御所の喧騒からわずかに外れた、公家邸の崩れかけた庭園。
蛤御門の激戦の音が、まるで遠い世界の出来事のように響くその場所に、私はついに辿り着いた。
「はぁ、……っ、はぁ、……。」
脇腹の傷からは、もはや包帯では受け止めきれないほどの血が流れ落ち、視界は何度も暗転しかけていた。まともに立っていることすら奇跡に近い。都合のいい結末などどこにもない。肉体は完全に限界を迎えていた。
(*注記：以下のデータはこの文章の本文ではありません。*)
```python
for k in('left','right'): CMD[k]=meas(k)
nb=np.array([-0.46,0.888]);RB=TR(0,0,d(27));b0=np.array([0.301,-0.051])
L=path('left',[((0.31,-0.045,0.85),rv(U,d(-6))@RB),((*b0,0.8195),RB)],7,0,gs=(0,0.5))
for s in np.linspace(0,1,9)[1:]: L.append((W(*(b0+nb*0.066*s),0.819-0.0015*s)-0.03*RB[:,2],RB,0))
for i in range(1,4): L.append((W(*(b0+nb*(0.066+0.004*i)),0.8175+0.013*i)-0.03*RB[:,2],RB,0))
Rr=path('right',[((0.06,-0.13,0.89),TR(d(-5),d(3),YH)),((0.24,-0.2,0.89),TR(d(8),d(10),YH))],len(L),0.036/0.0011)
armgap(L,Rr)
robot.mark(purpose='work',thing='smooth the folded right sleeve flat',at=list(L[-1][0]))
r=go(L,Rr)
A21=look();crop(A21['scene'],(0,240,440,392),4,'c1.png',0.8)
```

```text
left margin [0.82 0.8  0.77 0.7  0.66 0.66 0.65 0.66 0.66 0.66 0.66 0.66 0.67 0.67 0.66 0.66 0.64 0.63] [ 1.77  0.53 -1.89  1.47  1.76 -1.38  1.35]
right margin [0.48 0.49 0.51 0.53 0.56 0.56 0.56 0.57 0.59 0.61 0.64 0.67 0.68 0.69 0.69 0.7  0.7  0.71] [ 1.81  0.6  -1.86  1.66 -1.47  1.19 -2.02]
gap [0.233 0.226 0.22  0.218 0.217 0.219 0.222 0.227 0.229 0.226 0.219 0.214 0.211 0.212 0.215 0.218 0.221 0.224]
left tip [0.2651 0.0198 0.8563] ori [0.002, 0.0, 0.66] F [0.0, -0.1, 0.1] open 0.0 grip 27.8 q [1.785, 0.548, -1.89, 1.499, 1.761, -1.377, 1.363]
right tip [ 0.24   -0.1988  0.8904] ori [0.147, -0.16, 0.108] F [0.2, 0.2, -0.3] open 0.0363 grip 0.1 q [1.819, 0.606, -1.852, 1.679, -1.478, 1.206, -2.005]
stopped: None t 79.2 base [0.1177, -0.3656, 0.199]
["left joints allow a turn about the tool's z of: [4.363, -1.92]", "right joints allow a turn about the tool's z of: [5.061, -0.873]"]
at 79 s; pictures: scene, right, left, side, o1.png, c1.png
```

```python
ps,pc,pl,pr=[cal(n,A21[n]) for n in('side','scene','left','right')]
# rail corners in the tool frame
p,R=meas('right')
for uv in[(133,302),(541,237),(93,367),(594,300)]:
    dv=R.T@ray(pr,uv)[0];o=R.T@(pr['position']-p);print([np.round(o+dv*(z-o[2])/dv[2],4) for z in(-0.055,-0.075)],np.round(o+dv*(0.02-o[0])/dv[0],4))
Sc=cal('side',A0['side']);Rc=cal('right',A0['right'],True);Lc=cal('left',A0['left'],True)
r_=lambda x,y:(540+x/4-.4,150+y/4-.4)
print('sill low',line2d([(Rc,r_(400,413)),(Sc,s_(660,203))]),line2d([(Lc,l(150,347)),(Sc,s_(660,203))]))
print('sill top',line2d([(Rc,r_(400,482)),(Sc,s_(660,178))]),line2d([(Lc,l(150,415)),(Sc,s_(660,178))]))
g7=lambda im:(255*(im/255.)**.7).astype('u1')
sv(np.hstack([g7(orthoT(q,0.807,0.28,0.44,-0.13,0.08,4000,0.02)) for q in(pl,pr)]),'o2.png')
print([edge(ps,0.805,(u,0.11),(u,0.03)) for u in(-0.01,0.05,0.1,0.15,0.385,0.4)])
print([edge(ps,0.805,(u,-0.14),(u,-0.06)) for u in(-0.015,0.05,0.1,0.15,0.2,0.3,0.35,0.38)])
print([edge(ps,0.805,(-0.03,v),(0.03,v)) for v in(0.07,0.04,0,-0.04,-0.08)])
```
庭園の中央、燃え盛る邸宅の炎を背に、一人の男が静かに佇んでいた。
漆黒の装束。長い髪の隙間から覗く、完全に光の絶えた硝子玉のような両眸。手にした一対の刀からは、先ほど仕留めたであろう長州の志士たちの血が、泥の上へと静かに滴り落ちている。
「……お兄ちゃん…。」
私の声に、その人形はゆっくりと顔を上げた。
そこに妹を愛し、優しく笑ってくれたかつての兄の面影は、やはり微塵も存在しなかった。彼はただ、目の前に現れた「排除すべき対象」として、私の満身創痍の肉体をその冷徹な瞳に映し出し、一対の氷の刃を静かに、けれど完璧な構えで突き出してきた。